HEREDITARY-DEFICIENCY OF OKT4-POSITIVE CELLS - STUDIES FOR MODE OF INHERITANCE AND LYMPHOCYTE FUNCTIONS

Abstract

Two Graves'' patients were found to have no OKT4+ cells in their peripheral blood lymphocytes (PBL). However, the reactivity of their lymphocytes with T4(T4A) and anti Leu-3a was normal and no autoantibodies to the OKT4 determinant were found in their sera.

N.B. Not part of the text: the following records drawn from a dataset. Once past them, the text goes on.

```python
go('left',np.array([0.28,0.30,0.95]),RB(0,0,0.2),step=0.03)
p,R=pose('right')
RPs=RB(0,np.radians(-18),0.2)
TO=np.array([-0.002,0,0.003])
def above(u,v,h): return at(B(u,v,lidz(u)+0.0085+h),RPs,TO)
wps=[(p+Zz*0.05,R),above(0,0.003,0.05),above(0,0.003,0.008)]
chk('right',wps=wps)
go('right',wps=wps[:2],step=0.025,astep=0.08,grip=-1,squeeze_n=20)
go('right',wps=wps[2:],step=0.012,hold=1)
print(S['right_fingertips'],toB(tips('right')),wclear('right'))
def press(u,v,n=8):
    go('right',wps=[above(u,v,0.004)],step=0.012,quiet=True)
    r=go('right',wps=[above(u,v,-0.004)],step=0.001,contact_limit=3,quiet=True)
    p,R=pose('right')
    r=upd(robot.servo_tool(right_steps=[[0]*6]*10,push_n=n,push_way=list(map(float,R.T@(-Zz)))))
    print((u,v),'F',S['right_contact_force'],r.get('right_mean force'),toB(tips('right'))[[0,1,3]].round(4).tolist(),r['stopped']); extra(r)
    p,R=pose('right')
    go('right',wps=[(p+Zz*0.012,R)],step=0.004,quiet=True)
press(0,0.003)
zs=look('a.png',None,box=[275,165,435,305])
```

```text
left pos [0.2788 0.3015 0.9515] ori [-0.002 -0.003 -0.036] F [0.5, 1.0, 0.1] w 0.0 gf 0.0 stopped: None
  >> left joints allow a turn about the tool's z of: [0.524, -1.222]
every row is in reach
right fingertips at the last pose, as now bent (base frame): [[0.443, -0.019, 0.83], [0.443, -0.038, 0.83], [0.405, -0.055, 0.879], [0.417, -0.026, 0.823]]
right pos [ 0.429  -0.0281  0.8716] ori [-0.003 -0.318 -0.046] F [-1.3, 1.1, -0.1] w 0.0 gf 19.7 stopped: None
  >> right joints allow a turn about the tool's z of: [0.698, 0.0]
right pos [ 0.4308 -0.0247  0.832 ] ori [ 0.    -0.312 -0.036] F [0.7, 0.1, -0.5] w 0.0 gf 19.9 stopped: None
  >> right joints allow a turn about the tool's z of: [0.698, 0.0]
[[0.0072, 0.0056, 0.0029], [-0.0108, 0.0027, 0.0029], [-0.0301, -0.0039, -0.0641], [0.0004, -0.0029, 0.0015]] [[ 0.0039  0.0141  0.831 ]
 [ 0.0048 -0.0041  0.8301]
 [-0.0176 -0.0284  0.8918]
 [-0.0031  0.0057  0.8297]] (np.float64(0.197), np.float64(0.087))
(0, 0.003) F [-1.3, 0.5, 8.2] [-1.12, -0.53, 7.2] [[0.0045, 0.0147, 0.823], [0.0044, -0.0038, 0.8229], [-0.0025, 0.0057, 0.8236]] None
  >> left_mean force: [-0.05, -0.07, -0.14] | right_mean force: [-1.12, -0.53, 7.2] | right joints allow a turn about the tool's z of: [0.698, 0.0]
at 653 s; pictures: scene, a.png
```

Cytofluorographic analysis of PBL from their family members showed 3 types of immunofluorescence profiles with OKT4. The 1st type was the complete oKT4+ cell deficiency, the 2nd was the normal percentage of OKT4+ cells with half immunofluorescence intensity and the 3rd was the normal staining pattern with OKT4. Phytohemagglutinin (PHA) and pokeweed mitogen (PWM) induced blastogenesis; PWM-induced IgG synthesis, autologous and allogenic mixed lymphocyte reaction and interleukin-2 (IL-2) production of their PBL were also normal. Evidently, the expression of determinant to OKT4 is transmitted as autosomal incomplete dominant trait and OKT4+ cell deficiency is not accompanied by a lack of the inducer/helper subset of T cells.